Elias foi um dia à procura de emprego. Era de noite, e com medo que faltasse a luz eléctrica, comprou uma lâmpada a pilhas para acender o caminho. Andou, andou, e nunca mais encontrava um emprego. Tinham-lhe dito, no Serviço Nacional respectivo:
— Você vai sempre a direito e se se engasgar pergunta, que logo lhe dizem.
O primeiro ser humano a quem teve de perguntar, já com a pilha quase gasta, era um homem. Um homem gago e avantajado, dos seus cinquenta e sete anos, que por sorte ia a pé para Fátima. E diz-lhe o homem:
— Venha daí comigo, que eu ensino-lhe o caminho e não lhe levo nada.
Foram andando, andando, e Elias ia já cheio de fome e com vontade de não voltar a sair de casa, quando Às tantas começou a farejar-se um cheirete dos diabos a esterco de porco. Diz-lhe o bom homem:
— Estemos a chegar. Vê você uma luz lá adiante, despois daquele pinhal?^(Elias fez que sim). Pois fica acolá o sítio que você procura, não tem que saber.

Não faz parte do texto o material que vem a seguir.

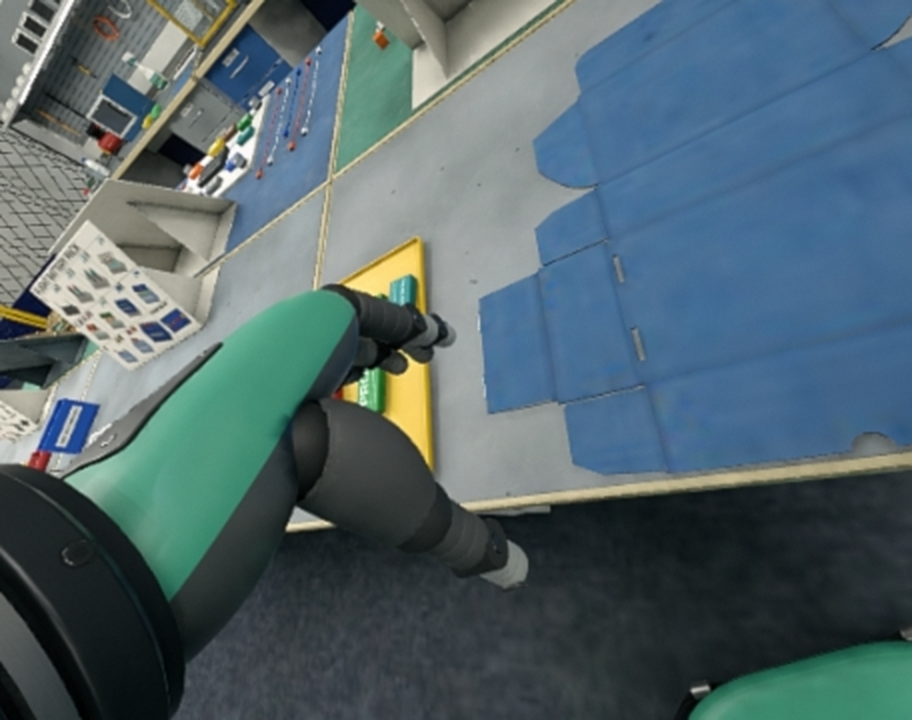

E disse-lhe adeus e que fosse com Deus, prosseguindo o caridoso homem mais para a direita, em direcção a Fátima, porque Fátima é sempre prá direita, onde a mulher, entrevada, o aguardava há coisa de uma semana, com o farnel embrulhado, numa tenda de campismo fornecida pela Congregação do Sagrado Espírito Santo e Comercial de Lisboa.
Elias lá se encaminhou então, sozinho e já com as pilhas mais que gastas, em direcção ao emprego. Quando lá chegou, o chefe de serviço, o Sr. Diamantino, acabava de assinar o livro de ponto e subia lentamente as escadas do escritório. Elias assinou também o ponto e, educado como é, foi logo pedir desculpa ao Sr. Chefe de Serviço, visto chegar atrasado cinco minutos, mas a avó dele morrera de repente, sem avisar ninguém, e ele tinha ido tratar do funeral, havendo por essa razão perdido o comboio das sete e meia. O Sr. Diamantino encarou-o com superioridade e condescendência, do alto do bigode meio turco e do avantajado ventre, mas logo lhe apertou a mão, declarando, com o ar mais compungido que lhe foi possível:
— Sentidos pêsames, Elias. Veja se me traz para cima, antes das onze horas, a correspondência da Sotrinco.
Júlio Henriques, in Deus Tem Caspa, Antígona, 2.ª edição , 1993, pp. 95-96.